Questa è una delle importanti notizie emerse dai primi appuntamenti organizzati dai Sindaci dei cinque Comuni che affacciano sul lago Albano, un bacino conosciuto nel mondo per la sua bellezza, denominato anche come “lago del Papa” in quanto la residenza estiva del Papa a Castel Gandolfo si affaccia su questo incantevole bacino.

Dal 2017 è iniziata una operazione di sensibilizzazione al problema grazie al Premio Lago di Castel Gandolfo che ha attirato l’interesse delle istituzioni locali e sovracomunali e persino di Bruxelles nella persona di Daniel Calleja, direttore generale del Servizio Giuridico, protagonista del premio durante la kermesse «Acqua e vita» attraverso il riconoscimento conferito per i risultati conseguiti come direttore generale dell’Ambiente.

Venerdì 6 è partita Lagothon, la staffetta dei Comuni per tenere alta l’attenzione: hanno iniziato Ariccia e Marino con una buona partecipazione di persone e condivisione attraverso la presenza di rappresentanti istituzionali dei territori dei Castelli Romani.

Il Sindaco di Ariccia Gianluca Staccoli ha organizzato un dibattito a Palazzo Chigi registrando un importante risultato: «Siamo partiti – ha detto – il nostro impegno con gli altri Sindaci, con l’associazione Lago di Castel Gandolfo, con il Contratto di Lago, con il Consorzio di Bonifica Litorale Nord è compatto per cercare di contrastare il fenomeno dell’abbassamento del livello del lago. Risparmiando l’acqua e affidandoci nelle mani di ingegneri idraulici esperti, porteremo a casa un grande risultato».

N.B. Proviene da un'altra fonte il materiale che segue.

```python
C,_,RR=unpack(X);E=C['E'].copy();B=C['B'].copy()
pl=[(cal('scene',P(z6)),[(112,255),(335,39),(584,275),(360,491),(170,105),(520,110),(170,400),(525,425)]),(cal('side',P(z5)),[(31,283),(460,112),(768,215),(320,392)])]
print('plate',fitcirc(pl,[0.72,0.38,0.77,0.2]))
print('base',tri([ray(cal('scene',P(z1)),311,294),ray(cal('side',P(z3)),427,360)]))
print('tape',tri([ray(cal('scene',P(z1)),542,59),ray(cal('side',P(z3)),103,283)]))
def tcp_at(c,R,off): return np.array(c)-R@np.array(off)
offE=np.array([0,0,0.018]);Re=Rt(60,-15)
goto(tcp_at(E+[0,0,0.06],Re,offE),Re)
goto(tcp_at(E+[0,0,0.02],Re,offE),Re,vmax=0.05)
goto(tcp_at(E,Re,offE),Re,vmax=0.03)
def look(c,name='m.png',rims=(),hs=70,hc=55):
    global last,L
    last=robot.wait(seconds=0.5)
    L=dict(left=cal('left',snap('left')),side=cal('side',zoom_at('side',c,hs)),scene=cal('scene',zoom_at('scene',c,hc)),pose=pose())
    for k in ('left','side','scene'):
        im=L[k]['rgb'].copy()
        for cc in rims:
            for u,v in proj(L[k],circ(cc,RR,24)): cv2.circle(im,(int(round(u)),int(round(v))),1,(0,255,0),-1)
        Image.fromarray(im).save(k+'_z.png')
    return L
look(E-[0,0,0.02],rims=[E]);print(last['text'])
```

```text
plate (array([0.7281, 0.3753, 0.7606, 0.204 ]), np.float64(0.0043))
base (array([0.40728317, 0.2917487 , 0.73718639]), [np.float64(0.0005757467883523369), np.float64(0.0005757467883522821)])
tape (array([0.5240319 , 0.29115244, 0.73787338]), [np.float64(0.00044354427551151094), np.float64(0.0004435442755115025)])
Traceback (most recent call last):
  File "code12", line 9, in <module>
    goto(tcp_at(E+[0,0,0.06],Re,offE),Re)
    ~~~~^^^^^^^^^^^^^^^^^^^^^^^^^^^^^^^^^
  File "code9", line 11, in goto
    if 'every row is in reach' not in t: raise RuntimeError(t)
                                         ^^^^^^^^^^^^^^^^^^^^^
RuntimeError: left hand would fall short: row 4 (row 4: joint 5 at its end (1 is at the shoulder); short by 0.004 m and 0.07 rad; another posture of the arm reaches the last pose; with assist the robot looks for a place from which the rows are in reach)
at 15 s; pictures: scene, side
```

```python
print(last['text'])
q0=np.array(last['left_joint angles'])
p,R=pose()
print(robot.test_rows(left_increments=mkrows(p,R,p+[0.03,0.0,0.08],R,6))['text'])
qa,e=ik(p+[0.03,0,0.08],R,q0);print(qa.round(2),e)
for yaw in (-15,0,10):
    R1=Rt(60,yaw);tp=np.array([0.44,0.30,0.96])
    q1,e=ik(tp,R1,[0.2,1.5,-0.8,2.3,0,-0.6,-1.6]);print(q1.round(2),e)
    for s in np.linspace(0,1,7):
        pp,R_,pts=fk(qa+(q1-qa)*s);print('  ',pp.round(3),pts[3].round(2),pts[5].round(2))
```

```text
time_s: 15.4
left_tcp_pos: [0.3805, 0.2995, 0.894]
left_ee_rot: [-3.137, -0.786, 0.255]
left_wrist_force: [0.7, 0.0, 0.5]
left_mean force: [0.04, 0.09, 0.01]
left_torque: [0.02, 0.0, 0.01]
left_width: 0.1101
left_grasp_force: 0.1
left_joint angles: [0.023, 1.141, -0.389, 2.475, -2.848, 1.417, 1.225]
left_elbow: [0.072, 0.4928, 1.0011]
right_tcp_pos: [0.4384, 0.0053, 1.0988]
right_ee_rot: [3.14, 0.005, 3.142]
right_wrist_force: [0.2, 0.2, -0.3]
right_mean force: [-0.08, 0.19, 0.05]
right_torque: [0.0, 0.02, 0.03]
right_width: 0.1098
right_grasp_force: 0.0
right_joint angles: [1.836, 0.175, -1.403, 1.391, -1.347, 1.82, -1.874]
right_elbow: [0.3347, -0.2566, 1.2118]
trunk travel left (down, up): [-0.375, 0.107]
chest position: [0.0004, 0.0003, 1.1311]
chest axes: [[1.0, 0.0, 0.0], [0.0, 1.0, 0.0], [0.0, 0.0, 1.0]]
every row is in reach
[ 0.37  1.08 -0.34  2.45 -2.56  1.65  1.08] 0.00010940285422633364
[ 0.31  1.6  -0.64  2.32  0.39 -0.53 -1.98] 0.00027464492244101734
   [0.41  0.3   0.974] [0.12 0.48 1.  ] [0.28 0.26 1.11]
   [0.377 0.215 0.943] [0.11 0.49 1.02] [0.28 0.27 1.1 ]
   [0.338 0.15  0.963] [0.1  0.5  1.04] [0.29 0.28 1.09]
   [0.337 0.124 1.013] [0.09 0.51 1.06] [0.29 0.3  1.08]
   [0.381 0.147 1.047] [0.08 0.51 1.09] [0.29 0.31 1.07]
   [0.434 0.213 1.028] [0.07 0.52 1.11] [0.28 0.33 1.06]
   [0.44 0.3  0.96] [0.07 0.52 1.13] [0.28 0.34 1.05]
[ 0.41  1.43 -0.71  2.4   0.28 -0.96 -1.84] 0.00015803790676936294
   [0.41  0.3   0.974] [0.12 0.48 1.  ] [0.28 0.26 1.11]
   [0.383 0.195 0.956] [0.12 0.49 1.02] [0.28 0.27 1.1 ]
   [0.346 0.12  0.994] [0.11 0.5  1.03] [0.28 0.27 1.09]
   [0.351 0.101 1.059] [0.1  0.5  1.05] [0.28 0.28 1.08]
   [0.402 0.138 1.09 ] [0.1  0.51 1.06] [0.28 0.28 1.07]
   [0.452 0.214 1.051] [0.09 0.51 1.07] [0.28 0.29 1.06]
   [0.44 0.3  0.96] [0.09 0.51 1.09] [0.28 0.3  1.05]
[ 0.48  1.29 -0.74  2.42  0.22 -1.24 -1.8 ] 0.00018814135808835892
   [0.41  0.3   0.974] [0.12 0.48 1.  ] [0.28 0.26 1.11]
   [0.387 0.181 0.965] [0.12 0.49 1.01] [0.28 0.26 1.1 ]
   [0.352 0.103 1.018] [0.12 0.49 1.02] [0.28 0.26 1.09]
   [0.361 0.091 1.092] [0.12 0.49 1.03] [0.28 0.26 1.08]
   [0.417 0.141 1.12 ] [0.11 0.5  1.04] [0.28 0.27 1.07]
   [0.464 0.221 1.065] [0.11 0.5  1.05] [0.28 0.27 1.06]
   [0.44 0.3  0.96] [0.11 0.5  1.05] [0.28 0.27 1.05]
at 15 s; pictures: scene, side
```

Il Sindaco di Marino Stefano Cecchi, venerdì 7, ha promosso un evento nell’Aula consiliare:«Insieme e senza colori politici – ha detto Cecchi – ci stiamo muovendo nella direzione giusta e con l’autorevolezza necessaria per interloquire con la Regione e altri Enti governativi che ci permetteranno di intercettare fondi sovracomunali destinati ai bacini e alla tutela del territorio. Proseguiamo con impegno e con gli eventi che potranno essere condivisi anche dagli altri Comuni dei Castelli Romani che hanno a cuore il destino del nostro lago».
Al Consorzio di bonifica Litorale Nord l’organismo Contratto di Lago ha deciso nell’ultima seduta di affidare la progettualità e attuazione delle opere idrauliche per riportare l’acqua al lago.

Tutte queste sinergie permetteranno di perseguire l’obbiettivo di riportare il livello del lago in una condizione di tutela e salvaguardia.
Prossimi appuntamenti: venerdì 14 ottobre ore 18:30 presso il Comune di Rocca di Papa, il 21 ottobre alle 18 presso l’Aula consiliare del Comune di Albano Laziale e il 28 ci sarà la chiusura a Castel Gandolfo dove tutti i Sindaci si riuniranno insieme per riaffermare un patto per il lago.
Dopo l’appuntamento sarà il momento del Premio Castel Gandolfo promosso dall’associazione Lago di Castel Gandolfo che proseguirà l’attività di tenere i riflettori accesi sul bacino castellano attraverso l’intervento di media e personalità che contribuiscono fattivamente alla causa.